Another helpful thing is to use a content distribution network (CDN) that distributes the load across different data centers located in different places. It’s especially useful when your website targets audiences from various locations around the world.

Caching

With caching, you can instruct the server or browser to store the content that was previously shown not to load it every single time a user returns on the page. Loading content directly from cache reduces server resources and improves performance. Kinsta’s study showed that server-side caching can decrease load time by over 30%. To enable caching, you can write a code or use a plugin like WP Rocket or W3 Total Cache for WordPress.
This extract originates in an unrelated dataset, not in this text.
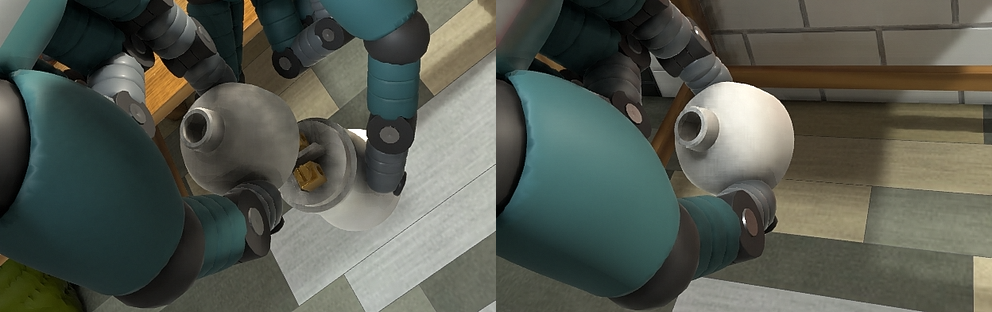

Some hosting providers automatically cache static content, optimizing server performance.

Redirects

Each redirect to a page slows down the loading process so you need to reduce their number. Check up on your redirect patterns to make sure there are no redundant redirects that hurt the server response time. There are plenty of tools for checking and tracking individual and bulk redirects.
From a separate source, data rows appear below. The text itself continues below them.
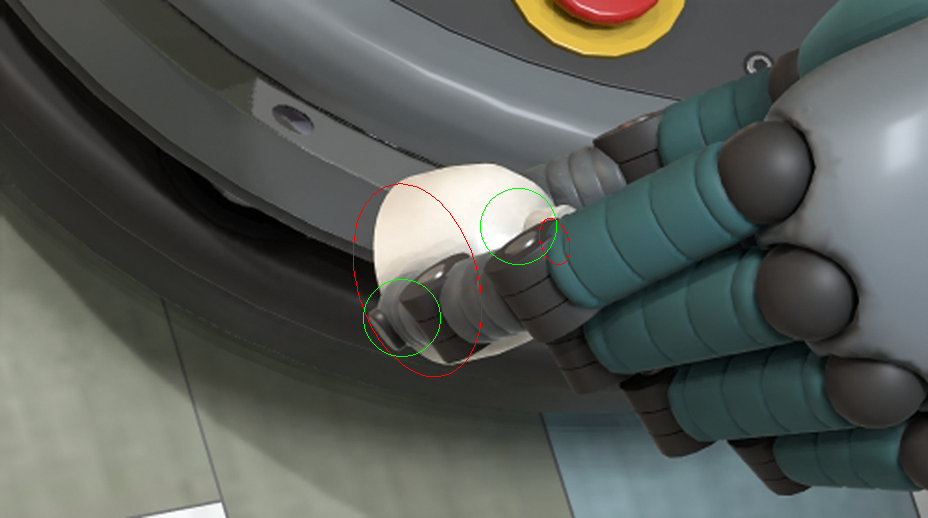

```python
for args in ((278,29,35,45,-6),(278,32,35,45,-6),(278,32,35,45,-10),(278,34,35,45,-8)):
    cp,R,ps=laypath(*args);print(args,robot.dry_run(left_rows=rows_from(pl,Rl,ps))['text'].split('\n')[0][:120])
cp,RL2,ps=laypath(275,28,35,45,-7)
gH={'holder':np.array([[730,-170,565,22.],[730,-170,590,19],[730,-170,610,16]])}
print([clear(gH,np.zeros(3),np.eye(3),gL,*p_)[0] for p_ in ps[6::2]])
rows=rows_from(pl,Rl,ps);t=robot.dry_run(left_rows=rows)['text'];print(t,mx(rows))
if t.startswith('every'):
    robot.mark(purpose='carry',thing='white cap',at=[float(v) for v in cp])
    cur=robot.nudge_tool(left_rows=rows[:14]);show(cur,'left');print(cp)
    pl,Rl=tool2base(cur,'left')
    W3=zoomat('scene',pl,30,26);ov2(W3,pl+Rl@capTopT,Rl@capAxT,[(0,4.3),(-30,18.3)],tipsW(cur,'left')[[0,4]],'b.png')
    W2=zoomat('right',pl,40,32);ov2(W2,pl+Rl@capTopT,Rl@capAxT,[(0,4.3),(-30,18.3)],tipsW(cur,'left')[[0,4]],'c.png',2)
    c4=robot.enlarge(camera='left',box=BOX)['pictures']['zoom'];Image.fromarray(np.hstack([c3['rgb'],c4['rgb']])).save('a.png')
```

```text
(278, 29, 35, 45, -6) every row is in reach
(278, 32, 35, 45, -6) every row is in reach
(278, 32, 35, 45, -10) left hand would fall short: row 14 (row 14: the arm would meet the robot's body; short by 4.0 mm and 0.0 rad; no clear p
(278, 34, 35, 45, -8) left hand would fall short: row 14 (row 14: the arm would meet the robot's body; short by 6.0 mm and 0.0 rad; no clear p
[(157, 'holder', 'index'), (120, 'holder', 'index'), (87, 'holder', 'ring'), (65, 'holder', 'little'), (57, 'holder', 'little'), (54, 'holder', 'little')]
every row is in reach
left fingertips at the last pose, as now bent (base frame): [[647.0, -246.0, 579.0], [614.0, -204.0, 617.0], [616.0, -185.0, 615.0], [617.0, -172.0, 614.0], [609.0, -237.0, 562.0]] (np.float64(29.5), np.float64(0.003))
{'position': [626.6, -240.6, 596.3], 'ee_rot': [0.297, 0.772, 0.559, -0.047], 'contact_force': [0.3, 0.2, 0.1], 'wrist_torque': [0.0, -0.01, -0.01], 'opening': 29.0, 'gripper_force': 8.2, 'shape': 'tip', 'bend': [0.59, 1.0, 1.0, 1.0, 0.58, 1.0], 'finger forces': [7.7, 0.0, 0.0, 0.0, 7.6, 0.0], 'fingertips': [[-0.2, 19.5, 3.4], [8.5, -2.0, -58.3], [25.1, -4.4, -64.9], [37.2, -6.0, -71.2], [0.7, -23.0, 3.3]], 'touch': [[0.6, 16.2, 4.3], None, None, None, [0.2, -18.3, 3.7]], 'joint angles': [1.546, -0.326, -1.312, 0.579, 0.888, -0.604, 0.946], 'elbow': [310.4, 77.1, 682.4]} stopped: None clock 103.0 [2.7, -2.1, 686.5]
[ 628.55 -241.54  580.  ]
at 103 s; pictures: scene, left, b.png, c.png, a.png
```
SE Ranking’s Website Audit allows you to check the redirects on your website, monitor their status codes, and identify potentially harmful issues with them:

Checking redirects in SE Ranking's Website Audit

Plugin audit

Plugins also significantly contribute to your website’s speed and performance. To avoid negative consequences, make sure you’re using a CMS and plugins for the most current version and based on the latest version of PHP. To identify plugins that can potentially slow down your website, use testing tools that provide information on a plugin’s environment and performance.

Plugin testing tool

Website speed optimization checklist

Let’s sum up the most important things about optimizing website speed and page performance to make your website attractive to users and search engines:

  • Slow website loading times damage your conversions but instead of focusing on speed optimization, you need to analyze and monitor user-centric performance metrics such as page experience signals. They are prioritized by Google and will have a direct impact on rankings starting from the new update in May 2021.
  • Good Core Web Vitals measurements include LCP within the first 2.5 seconds, FID of less than 100 milliseconds, and CLS of less than 0.1. These parameters evaluate how much time a web page needs to become accessible and interactive to users: it’s not about loading a whole page fast but about rendering content above the fold fast. Measure these signals both in a lab environment and with the help of real user monitoring.
  • Testing your website’s performance across page experience parameters, you’ll know what to focus on in speed improvement. Code minification, image optimization, and server hosting upgrade are among the major things you might want to consider. Regularly run a website audit to make sure nothing prevents your web pages from being fast and useful.